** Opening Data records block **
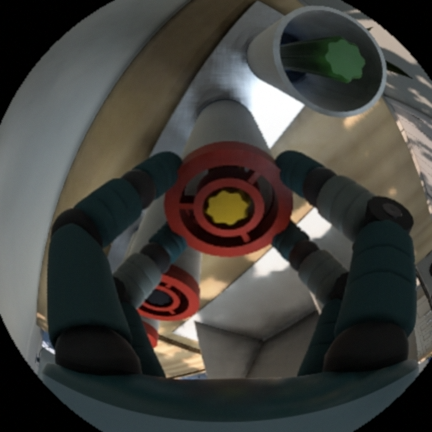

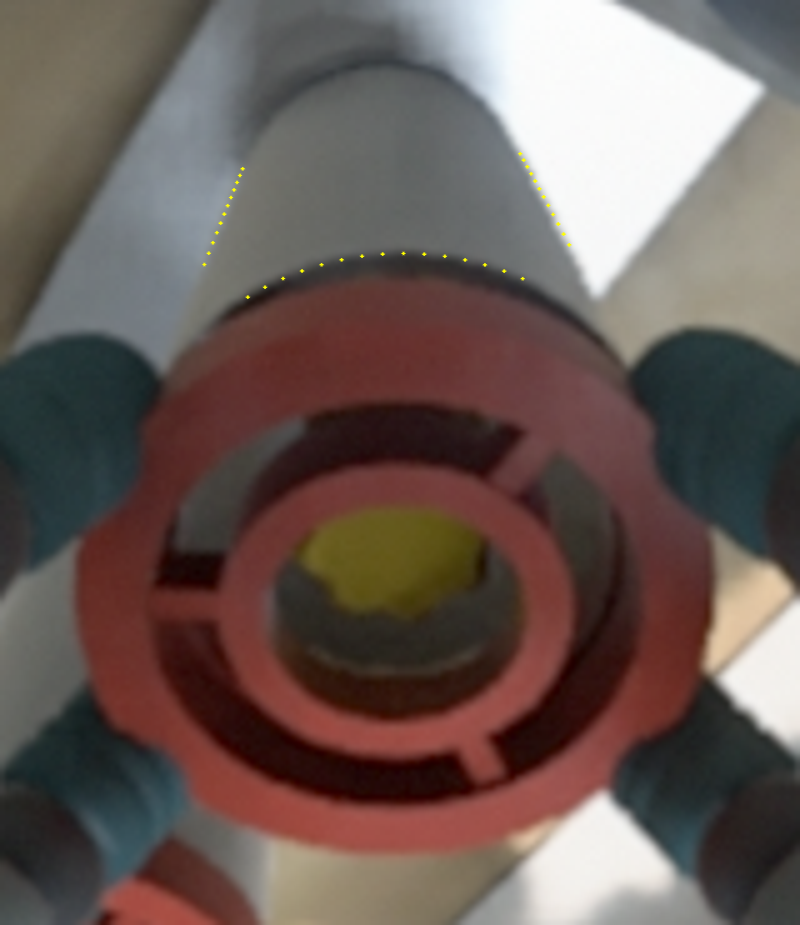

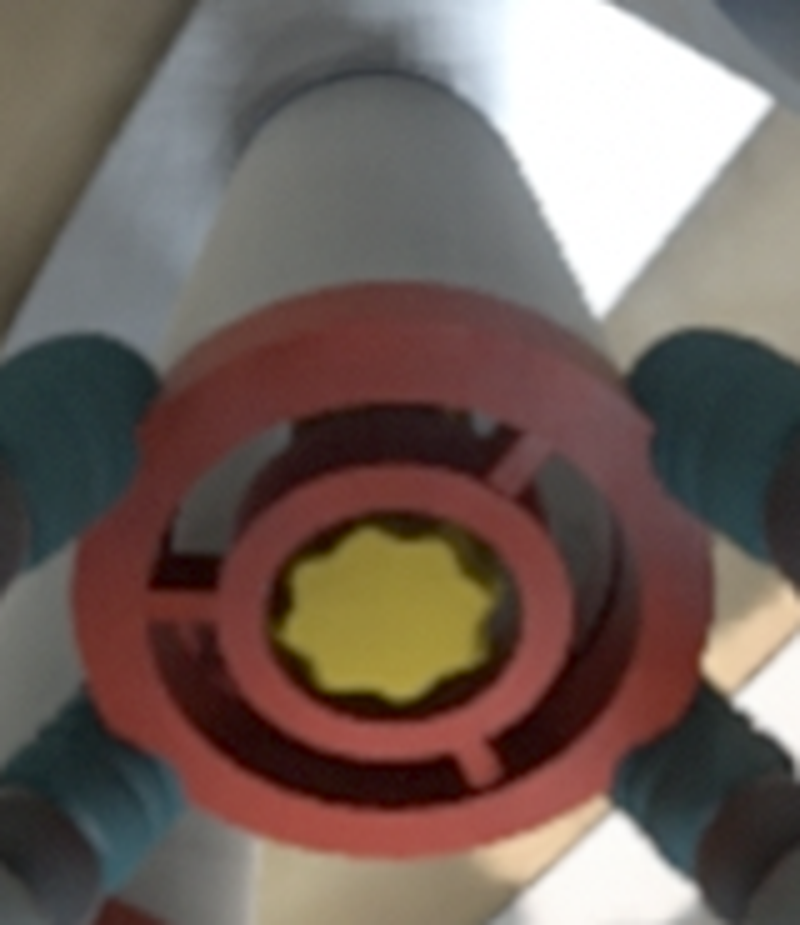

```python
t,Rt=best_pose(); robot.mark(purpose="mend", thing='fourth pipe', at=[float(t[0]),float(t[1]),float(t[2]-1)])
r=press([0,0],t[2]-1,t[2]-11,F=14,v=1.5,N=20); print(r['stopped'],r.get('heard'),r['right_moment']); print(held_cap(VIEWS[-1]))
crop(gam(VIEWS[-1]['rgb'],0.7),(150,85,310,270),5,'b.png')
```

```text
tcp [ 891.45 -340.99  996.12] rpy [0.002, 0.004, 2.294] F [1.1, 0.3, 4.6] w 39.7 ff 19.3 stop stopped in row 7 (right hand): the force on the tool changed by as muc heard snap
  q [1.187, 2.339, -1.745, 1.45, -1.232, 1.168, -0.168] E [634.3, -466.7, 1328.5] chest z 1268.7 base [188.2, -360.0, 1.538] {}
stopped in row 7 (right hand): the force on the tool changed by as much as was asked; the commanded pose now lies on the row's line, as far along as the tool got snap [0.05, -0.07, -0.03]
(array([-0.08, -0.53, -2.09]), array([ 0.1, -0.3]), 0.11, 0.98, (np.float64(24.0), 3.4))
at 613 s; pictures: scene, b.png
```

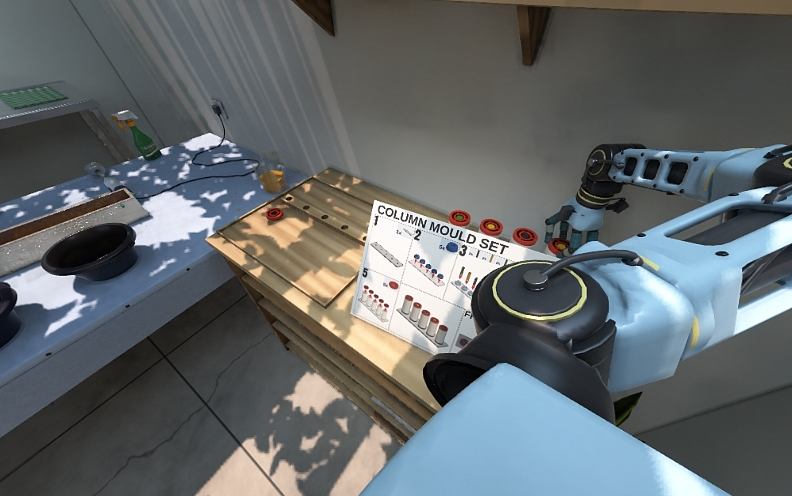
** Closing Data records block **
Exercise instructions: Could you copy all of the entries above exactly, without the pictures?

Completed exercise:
```python
t,Rt=best_pose(); robot.mark(purpose="mend", thing='fourth pipe', at=[float(t[0]),float(t[1]),float(t[2]-1)])
r=press([0,0],t[2]-1,t[2]-11,F=14,v=1.5,N=20); print(r['stopped'],r.get('heard'),r['right_moment']); print(held_cap(VIEWS[-1]))
crop(gam(VIEWS[-1]['rgb'],0.7),(150,85,310,270),5,'b.png')
```

```text
tcp [ 891.45 -340.99  996.12] rpy [0.002, 0.004, 2.294] F [1.1, 0.3, 4.6] w 39.7 ff 19.3 stop stopped in row 7 (right hand): the force on the tool changed by as muc heard snap
  q [1.187, 2.339, -1.745, 1.45, -1.232, 1.168, -0.168] E [634.3, -466.7, 1328.5] chest z 1268.7 base [188.2, -360.0, 1.538] {}
stopped in row 7 (right hand): the force on the tool changed by as much as was asked; the commanded pose now lies on the row's line, as far along as the tool got snap [0.05, -0.07, -0.03]
(array([-0.08, -0.53, -2.09]), array([ 0.1, -0.3]), 0.11, 0.98, (np.float64(24.0), 3.4))
at 613 s; pictures: scene, b.png
```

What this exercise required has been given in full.